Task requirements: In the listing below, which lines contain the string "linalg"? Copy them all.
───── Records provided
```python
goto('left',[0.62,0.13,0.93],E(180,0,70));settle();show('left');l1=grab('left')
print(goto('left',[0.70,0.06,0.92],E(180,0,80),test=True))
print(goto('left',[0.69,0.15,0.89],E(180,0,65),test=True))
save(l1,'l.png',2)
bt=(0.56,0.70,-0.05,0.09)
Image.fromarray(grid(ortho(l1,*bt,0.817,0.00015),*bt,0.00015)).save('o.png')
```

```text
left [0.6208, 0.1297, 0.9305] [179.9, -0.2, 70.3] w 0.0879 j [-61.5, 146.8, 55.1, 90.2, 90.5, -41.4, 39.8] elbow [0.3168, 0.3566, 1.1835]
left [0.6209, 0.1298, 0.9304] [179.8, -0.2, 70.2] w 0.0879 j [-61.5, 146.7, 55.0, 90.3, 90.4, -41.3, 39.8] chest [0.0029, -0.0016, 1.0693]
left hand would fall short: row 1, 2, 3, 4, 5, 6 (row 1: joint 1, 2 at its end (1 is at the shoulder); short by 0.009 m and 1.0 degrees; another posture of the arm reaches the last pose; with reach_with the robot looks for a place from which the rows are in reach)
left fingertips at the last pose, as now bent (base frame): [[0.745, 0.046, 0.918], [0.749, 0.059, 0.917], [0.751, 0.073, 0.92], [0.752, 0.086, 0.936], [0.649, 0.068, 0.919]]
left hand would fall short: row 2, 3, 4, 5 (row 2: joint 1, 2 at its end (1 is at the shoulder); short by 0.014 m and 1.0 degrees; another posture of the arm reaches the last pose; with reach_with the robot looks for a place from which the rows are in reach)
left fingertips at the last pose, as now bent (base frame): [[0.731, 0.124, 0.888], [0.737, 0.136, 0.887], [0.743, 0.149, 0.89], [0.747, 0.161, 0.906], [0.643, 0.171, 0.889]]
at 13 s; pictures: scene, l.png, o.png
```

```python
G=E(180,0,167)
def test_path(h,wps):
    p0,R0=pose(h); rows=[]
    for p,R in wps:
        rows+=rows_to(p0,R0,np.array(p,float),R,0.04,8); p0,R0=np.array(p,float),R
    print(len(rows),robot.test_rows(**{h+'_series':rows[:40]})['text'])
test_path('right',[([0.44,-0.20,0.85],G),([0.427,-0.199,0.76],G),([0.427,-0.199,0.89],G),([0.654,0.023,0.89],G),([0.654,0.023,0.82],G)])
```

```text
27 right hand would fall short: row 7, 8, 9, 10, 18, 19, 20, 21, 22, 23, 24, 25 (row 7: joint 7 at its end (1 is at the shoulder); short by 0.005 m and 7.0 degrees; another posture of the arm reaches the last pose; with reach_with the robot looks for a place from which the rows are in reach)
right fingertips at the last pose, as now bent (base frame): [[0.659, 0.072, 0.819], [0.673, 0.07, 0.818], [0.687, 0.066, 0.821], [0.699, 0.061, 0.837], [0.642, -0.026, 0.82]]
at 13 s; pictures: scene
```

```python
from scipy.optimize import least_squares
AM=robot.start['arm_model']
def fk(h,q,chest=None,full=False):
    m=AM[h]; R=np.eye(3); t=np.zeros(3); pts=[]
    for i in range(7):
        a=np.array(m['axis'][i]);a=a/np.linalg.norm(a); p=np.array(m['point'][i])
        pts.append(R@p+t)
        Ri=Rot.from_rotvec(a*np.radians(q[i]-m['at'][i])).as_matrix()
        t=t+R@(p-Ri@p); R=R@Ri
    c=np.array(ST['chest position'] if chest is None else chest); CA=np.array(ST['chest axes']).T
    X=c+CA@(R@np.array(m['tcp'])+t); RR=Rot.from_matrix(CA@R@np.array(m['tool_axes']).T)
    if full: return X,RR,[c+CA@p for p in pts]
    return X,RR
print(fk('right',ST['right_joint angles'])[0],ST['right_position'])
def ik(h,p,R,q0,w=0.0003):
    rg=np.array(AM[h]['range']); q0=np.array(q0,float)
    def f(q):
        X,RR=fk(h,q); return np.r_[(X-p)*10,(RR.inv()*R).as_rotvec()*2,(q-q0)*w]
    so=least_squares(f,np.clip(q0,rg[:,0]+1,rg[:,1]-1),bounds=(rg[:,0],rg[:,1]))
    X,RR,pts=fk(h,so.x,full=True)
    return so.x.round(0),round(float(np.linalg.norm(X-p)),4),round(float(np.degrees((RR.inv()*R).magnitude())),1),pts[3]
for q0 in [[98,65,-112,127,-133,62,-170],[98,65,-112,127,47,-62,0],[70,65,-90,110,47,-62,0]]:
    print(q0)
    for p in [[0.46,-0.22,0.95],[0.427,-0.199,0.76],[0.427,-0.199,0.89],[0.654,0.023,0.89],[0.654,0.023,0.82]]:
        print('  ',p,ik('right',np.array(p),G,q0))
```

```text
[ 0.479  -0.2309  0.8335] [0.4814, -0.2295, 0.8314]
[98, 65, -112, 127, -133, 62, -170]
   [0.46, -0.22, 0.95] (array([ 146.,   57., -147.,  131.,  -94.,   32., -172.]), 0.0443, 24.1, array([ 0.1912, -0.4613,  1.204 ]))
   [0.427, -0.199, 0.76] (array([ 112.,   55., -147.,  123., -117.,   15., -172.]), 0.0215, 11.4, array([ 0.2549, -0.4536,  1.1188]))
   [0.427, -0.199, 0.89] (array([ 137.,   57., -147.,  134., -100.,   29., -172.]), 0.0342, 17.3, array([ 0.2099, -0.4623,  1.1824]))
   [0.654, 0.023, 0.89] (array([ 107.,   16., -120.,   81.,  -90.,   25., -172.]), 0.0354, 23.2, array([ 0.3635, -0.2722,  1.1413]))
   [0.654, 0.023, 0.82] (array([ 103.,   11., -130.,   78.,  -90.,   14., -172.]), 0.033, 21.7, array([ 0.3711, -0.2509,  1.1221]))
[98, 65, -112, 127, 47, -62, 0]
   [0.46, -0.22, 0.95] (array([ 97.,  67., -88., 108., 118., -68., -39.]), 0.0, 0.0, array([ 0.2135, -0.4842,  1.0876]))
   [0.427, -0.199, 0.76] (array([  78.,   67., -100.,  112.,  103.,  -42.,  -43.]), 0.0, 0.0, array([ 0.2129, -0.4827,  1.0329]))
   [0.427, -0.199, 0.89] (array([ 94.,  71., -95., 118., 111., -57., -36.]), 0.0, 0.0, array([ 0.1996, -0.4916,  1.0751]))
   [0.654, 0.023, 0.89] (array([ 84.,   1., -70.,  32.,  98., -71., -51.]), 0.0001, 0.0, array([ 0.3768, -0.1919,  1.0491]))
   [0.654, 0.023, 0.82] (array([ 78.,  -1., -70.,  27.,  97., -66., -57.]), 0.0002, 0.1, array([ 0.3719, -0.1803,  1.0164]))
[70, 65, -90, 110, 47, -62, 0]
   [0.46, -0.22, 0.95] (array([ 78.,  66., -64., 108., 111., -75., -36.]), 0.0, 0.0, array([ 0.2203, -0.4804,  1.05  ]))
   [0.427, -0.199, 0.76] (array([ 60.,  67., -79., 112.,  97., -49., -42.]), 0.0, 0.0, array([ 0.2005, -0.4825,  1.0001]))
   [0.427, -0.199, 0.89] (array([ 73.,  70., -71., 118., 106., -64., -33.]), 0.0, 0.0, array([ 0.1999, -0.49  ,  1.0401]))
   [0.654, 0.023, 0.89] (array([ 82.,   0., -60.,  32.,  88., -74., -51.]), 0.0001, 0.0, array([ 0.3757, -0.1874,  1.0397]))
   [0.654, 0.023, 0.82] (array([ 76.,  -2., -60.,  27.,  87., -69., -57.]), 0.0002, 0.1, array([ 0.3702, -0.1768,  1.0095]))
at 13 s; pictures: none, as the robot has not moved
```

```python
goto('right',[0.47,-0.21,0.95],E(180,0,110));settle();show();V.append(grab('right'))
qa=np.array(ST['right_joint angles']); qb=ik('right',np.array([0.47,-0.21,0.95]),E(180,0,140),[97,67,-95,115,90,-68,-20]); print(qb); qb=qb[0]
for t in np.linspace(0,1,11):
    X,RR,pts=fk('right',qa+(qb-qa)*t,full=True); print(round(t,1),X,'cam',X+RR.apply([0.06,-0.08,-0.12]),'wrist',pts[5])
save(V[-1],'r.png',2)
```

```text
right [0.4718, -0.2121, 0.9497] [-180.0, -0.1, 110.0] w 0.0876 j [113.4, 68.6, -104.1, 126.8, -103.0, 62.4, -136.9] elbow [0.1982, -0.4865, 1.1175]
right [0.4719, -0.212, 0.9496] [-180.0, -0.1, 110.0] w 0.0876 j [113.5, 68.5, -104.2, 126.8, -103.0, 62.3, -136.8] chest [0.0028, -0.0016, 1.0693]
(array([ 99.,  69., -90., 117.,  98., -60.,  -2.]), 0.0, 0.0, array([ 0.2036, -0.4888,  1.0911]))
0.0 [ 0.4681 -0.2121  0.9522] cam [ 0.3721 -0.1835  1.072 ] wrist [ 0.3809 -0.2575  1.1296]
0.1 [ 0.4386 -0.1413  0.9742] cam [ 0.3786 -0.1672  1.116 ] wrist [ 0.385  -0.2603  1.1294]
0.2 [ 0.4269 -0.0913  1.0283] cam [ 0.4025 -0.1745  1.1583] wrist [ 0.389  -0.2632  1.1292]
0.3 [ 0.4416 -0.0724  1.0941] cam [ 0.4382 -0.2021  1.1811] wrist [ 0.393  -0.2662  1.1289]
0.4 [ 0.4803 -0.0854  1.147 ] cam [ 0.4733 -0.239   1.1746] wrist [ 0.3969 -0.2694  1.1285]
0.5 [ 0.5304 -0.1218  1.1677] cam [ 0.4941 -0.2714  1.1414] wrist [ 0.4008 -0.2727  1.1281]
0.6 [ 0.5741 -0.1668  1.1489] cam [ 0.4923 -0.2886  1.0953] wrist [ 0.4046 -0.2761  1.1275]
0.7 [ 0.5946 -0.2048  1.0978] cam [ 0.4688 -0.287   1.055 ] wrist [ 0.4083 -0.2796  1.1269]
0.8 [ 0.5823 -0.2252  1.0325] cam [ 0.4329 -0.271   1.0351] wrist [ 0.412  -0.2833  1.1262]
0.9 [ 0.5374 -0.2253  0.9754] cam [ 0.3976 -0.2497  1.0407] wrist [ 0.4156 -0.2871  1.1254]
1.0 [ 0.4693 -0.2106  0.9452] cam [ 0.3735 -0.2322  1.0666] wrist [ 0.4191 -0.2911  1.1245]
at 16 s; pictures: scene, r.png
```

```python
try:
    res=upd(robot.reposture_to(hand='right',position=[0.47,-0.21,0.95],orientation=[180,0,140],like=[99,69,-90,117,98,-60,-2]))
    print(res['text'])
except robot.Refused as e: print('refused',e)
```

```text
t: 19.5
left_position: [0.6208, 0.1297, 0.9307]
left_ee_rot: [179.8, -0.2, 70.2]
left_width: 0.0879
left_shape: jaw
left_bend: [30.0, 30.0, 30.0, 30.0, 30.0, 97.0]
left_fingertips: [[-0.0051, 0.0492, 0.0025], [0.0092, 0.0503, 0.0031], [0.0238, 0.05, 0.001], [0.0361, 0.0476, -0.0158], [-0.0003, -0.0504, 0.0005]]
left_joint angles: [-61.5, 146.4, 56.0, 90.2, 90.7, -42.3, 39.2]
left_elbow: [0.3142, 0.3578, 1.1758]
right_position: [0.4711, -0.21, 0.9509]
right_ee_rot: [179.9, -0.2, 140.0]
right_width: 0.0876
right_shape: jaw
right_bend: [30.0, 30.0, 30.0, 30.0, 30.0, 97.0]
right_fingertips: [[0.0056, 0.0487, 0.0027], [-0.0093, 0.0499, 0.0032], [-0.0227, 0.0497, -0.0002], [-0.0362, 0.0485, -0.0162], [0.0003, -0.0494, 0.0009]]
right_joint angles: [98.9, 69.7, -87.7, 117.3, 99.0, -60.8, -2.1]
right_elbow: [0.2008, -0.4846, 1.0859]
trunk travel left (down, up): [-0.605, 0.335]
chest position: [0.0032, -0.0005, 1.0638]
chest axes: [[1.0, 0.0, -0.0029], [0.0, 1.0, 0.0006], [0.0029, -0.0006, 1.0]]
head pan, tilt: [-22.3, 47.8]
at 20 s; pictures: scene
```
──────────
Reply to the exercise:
        a=np.array(m['axis'][i]);a=a/np.linalg.norm(a); p=np.array(m['point'][i])
    return so.x.round(0),round(float(np.linalg.norm(X-p)),4),round(float(np.degrees((RR.inv()*R).magnitude())),1),pts[3]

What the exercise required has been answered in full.